When it comes to finding new work, why limit yourself to skills that you already possess? Whether you’re looking to leave the corporate world and start your own business or test the waters for an entirely new career direction, treat this as an opportunity to learn something new. There are many high-paying freelance or contract jobs that do not require degrees. Why not use this as an opportunity to learn a new skill? You never know; this might open up the doors for you to embark upon an entirely new career path.


Ask Your Friends

When you’re just starting out, it can be difficult to find clients. One way to start making some money is to ask your friends and family if they’d be interested in any of the services you are offering. We live in a world where we’re always connected thanks to social media, mobile devices, and the internet, and social channels are a great way to get the word out about the products or services you offer. Facebook is a great place to start, since it’s free to use and you can connect right away with people you know; check out this ultimate Facebook advertising guide to get started. However you decide to do it, go ahead and put the message out there that you’re offering a service and/or looking for new clients. Perhaps even offer an introductory discount just to get the ball rolling.


Get Advice from Experts

One final note about the gig economy: it’s not for everyone.
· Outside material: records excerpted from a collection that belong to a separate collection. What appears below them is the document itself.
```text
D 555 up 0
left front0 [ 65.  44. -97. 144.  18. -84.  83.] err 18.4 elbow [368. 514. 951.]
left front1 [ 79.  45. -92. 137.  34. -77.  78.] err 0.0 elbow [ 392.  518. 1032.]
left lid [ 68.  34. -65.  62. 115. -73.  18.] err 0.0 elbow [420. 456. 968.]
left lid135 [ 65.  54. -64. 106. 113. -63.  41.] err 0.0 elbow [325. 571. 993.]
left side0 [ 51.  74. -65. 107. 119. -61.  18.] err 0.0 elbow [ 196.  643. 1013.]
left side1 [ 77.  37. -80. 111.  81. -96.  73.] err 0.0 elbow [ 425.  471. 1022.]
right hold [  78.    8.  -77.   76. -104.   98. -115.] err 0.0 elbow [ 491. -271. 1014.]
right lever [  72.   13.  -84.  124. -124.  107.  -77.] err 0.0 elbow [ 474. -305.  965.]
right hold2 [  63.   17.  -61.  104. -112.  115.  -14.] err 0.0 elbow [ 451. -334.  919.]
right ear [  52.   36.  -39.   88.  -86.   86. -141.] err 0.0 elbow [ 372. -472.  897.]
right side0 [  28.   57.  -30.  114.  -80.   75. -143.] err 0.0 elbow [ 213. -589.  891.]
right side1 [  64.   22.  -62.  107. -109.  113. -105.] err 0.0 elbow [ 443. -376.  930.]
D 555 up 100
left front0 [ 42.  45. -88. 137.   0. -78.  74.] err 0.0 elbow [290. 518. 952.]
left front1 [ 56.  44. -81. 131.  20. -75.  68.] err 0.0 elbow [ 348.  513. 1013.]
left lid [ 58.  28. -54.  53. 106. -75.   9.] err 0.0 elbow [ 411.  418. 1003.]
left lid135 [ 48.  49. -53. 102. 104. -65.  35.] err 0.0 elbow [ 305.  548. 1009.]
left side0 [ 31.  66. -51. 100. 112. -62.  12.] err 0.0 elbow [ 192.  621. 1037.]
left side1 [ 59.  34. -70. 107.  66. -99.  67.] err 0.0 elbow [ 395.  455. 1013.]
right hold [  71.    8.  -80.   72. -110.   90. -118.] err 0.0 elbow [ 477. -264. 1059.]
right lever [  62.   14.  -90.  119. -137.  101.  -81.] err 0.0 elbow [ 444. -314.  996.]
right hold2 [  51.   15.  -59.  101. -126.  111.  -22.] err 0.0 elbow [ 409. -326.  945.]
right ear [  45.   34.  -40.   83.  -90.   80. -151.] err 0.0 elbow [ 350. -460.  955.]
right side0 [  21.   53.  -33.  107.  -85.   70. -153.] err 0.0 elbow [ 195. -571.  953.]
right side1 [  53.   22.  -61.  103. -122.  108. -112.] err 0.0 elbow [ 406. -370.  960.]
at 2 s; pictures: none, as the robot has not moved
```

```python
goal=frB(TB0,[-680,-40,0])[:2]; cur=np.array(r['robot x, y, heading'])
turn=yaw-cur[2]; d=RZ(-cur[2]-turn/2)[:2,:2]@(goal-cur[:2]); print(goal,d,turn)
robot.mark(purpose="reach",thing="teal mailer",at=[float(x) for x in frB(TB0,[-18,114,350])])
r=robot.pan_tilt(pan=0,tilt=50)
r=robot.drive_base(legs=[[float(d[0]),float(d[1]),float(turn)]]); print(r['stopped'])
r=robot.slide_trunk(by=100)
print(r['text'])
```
Running your own business can be hard, and you’ll want to talk to a business lawyer about setting up your business and an accountant to learn about any tax implications. An accountant may also be able to help you decide if you need a small business loan to get the ball rolling, and explain the difference between the options, including startup, short-term, and SBA loans. You’ll also want a mentor and maybe even a consultant to help you streamline your processes. More importantly, the real experts are your customers. Once you get established, reach out to your client base for advice to steer you in the right direction.

That being said, working when you want, where you want, and for whom you want can be deeply rewarding. By following the tips listed above, you can start building your own successful gig-based business.